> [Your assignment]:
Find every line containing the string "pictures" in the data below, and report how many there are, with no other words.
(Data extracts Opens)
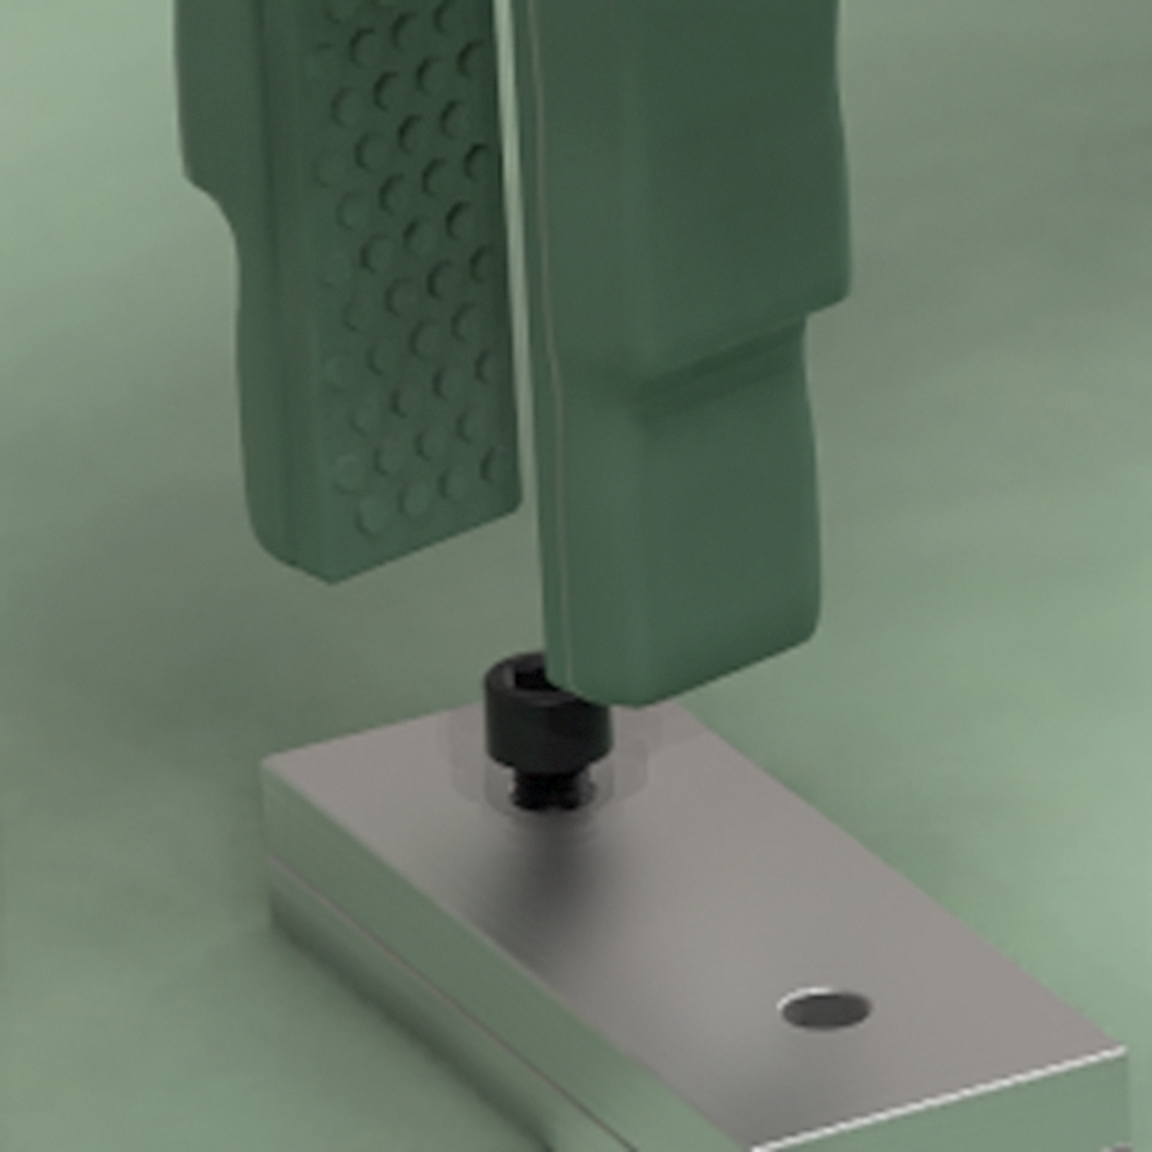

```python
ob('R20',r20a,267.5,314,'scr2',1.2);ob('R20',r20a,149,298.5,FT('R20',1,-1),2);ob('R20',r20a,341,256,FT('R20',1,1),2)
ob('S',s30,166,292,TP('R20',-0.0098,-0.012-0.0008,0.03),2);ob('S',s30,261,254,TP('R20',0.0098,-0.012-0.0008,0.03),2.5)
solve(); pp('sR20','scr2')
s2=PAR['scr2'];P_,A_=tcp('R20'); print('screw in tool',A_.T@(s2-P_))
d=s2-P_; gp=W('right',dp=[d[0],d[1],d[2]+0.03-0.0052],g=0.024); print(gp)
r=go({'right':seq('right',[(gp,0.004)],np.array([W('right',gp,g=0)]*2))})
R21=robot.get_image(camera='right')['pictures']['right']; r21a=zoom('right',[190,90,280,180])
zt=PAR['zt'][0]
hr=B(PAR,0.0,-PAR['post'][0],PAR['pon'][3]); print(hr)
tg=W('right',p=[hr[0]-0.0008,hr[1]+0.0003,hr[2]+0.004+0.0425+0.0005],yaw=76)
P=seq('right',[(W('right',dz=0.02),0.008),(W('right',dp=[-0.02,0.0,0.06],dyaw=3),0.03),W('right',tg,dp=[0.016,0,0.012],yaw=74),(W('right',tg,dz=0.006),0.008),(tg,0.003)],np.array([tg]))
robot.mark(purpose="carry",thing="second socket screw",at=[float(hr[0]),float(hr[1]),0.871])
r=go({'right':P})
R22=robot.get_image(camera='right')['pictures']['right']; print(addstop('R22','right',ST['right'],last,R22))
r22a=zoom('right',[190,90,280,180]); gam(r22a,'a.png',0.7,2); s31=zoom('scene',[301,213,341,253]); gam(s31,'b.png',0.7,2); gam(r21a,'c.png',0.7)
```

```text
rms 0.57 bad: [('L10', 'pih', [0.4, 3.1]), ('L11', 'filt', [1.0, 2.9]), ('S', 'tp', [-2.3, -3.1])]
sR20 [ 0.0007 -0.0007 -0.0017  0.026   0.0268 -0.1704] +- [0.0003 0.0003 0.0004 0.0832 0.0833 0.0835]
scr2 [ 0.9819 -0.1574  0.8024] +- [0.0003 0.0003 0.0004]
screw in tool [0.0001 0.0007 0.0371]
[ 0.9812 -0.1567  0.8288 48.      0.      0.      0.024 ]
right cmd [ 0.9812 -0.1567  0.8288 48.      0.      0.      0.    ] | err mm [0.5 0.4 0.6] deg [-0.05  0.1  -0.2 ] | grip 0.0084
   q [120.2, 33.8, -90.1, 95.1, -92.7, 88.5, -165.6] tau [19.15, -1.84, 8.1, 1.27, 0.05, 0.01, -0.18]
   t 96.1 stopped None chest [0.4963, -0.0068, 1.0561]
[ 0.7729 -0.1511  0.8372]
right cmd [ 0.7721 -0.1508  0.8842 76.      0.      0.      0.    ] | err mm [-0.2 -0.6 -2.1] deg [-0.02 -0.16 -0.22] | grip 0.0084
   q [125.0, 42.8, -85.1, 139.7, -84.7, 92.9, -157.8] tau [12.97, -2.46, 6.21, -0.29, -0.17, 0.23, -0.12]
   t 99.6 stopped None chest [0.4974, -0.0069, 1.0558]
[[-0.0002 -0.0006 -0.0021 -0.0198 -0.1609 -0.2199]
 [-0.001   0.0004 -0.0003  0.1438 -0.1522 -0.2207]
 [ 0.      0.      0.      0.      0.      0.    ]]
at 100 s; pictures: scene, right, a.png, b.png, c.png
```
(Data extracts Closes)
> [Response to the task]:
3